Remember the former IMF head Dominique Strauss-Kahn, and how they accused him of raping a hotel maid? You’ll recall the basics: Strauss-Kahn was jailed on allegations of rape, and then subsequently released when the allegations proved to be …well, let’s just say, nothing that a prosecutor would want to bring to trial. But the damage was done. Strauss-Kahn, who had ideas that one might qualify as definitely counter to the prevailing financial wisdom, and who had aspirations to run for the French Presidency, had his political career ruined.

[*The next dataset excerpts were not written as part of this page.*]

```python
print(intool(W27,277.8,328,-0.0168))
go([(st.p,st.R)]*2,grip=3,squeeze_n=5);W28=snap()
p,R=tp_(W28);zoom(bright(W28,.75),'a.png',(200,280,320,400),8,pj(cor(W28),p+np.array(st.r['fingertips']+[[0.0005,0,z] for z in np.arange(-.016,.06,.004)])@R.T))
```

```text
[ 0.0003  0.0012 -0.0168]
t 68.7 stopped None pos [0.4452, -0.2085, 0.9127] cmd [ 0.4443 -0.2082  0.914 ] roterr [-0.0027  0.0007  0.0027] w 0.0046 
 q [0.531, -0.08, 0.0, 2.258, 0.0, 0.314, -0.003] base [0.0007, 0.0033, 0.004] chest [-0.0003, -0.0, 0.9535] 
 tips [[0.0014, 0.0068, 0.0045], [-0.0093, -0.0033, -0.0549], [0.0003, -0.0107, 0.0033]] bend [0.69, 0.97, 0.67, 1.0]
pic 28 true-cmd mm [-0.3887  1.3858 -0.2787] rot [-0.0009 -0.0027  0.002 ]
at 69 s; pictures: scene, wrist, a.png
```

Now, it seems, Mm. (or is it Mme.? So hard to tell with her!) Christine Lagarde, current head of the IMF and former Finance Minister of France, has now come into someone’s cross hairs:
The question, of course, for Zero Hedge, and for everyone else, is why Mm or Mme Lagarde should be so summarily Dominique Strauss-Kahned, or, as Zero Hedge puts it, “DSK’d.” For Zero Hedge, it’s the Bernanke Money “paradrop”:
“Regardless of the spin, at this point it’s all over for the first female president of the IMF, whose departure has come with the same facility as her ascent.
“The only question is who and why was angered by her policies over the past three years, and who will be her replacement. And most importantly, is the imminent shift at the top of the IMF indicative of what the CFR pitched yesterday when it proposed that the time has come for Bernanke’s money paradrop. After all, one would need an even more obedient puppet at the head of the monetary fund if such an idiotic plan is to even be able to take off the ground, so to speak.”
The “paradrop” amounts to nothing less than direct central bank-to-consumer money giveaways, in an effort to stimulate the West’s sagging economies by a version of Milton Friedman’s “helicoptor drop” of money:
In case you missed what the CFR’s Foreign Affairs journal proposed, here it is, in all its stark Keynesian reality:
“In the decades following World War II, Japan’s economy grew so quickly and for so long that experts came to describe it as nothing short of miraculous. During the country’s last big boom, between 1986 and 1991, its economy expanded by nearly $1 trillion. But then, in a story with clear parallels for today, Japan’s asset bubble burst, and its markets went into a deep dive. Government debt ballooned, and annual growth slowed to less than one percent. By 1998, the economy was shrinking.
“That December, a Princeton economics professor named Ben Bernanke argued that central bankers could still turn the country around. Japan was essentially suffering from a deficiency of demand: interest rates were already low, but consumers were not buying, firms were not borrowing, and investors were not betting. It was a self-fulfilling prophesy: pessimism about the economy was preventing a recovery. Bernanke argued that the Bank of Japan needed to act more aggressively and suggested it consider an unconventional approach: give Japanese households cash directly. Consumers could use the new windfalls to spend their way out of the recession, driving up demand and raising prices.
“As Bernanke made clear, the concept was not new: in the 1930s, the British economist John Maynard Keynes proposed burying bottles of bank notes in old coal mines; once unearthed (like gold), the cash would create new wealth and spur spending. The conservative economist Milton Friedman also saw the appeal of direct money transfers, which he likened to dropping cash out of a helicopter. Japan never tried using them, however, and the country’s economy has never fully recovered. Between 1993 and 2003, Japan’s annual growth rates averaged less than one percent.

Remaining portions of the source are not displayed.